Personal information
- Full name: Leonel Gomes Silva Fernandes
- Born: 12 March 1998 (age 28) Vila Real, Portugal
- Height: 1.91 m (6 ft 3 in)
- Playing position: Left wing

Club information
- Current club: Porto
- Number: 21

Youth career
- Years: Team
- 2008–2013: ADA Maia
- 2019–2020: Porto

Senior clubs
- Years: Team
- 2014–: Porto
- 2016–2018: → ADA Maia (loan)

National team ^{1}
- Years: Team / Apps / (Gls)
- –: Portugal / 69 / (121)

= Leonel Fernandes =

Portuguese handball player (born 1998)

Leonel Gomes Silva Fernandes (born 12 March 1998) is a Portuguese handball player.

== Career ==
He started playing handball at ADA Maia, and in 2013 he joined the youth department of Porto. From 2016 to 2018 he was loaned back to ADA Maia.

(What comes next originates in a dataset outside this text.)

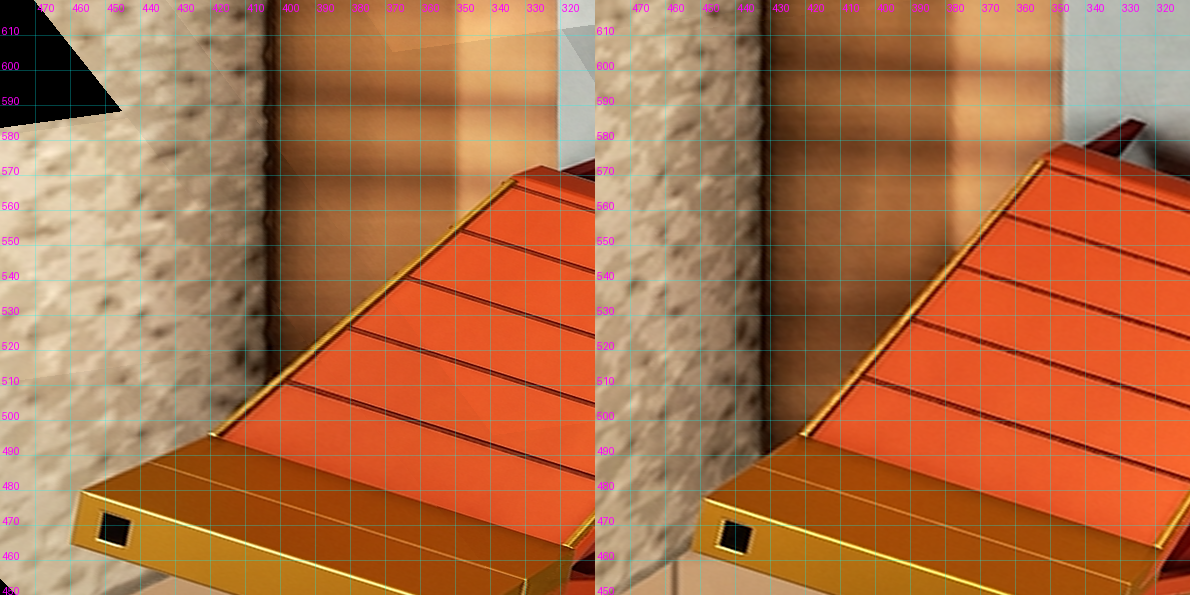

From 2018 he played for Porto's first team, where he won the Portuguese Championship in 2019, 2021, 2022 and 2023. He also won the Cup in 2019 and 2021.

== National team ==
He represented Portugal at the 2018 Mediterranean Games, at the 2021 World Men's Handball Championship and at the 2022 European Men's Handball Championship.

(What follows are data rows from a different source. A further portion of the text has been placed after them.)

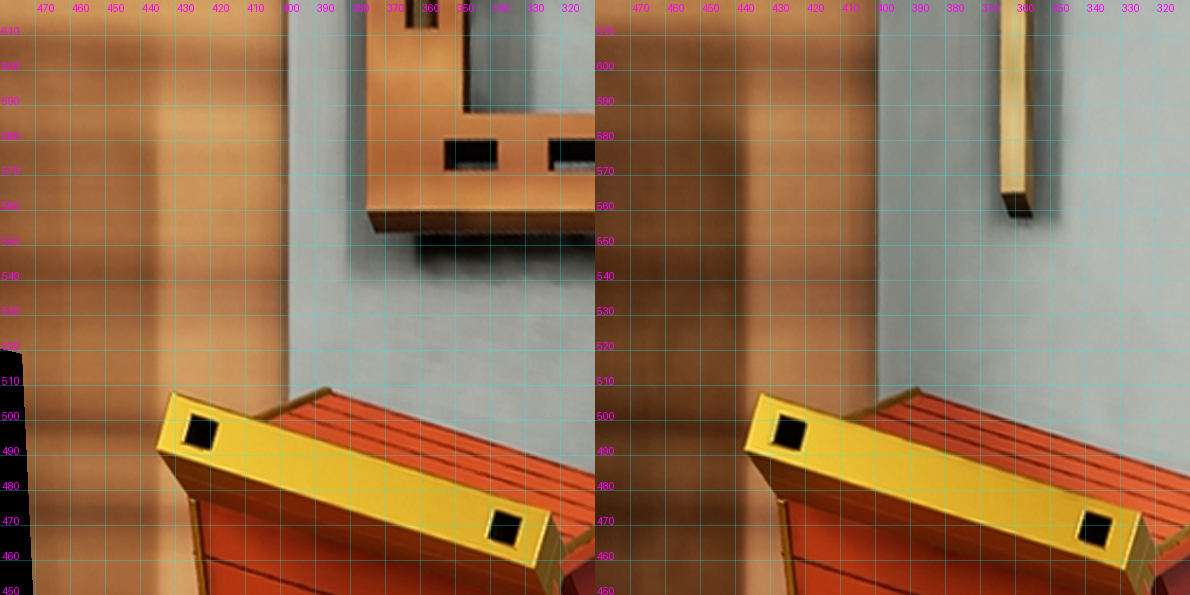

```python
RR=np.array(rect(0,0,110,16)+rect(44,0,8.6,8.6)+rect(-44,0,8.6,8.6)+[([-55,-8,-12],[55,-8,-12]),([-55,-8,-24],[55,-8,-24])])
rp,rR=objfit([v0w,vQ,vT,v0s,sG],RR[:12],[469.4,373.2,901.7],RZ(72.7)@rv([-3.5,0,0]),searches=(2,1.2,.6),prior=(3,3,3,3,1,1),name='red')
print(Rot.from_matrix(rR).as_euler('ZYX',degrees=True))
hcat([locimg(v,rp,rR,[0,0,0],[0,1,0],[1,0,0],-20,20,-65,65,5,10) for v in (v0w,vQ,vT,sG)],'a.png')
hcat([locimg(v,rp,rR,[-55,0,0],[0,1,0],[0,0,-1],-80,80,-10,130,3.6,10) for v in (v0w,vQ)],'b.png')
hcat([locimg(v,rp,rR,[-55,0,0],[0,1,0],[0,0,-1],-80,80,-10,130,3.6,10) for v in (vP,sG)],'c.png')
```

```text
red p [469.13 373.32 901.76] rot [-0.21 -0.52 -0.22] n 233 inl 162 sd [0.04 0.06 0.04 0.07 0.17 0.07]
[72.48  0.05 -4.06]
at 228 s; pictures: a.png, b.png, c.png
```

At the 2023 World Men's Handball Championship he represented Portugal again, where they finished 13th. In 2025 he was part of the Portugal team that reached the semifinals of the World Championship for the first time in history. They lost the semifinals to Denmark and the third place playoff to France. At the 2026 European Men's Handball Championship he was part of the Portugal team that got 5th place, their best ever finish at a European Championship.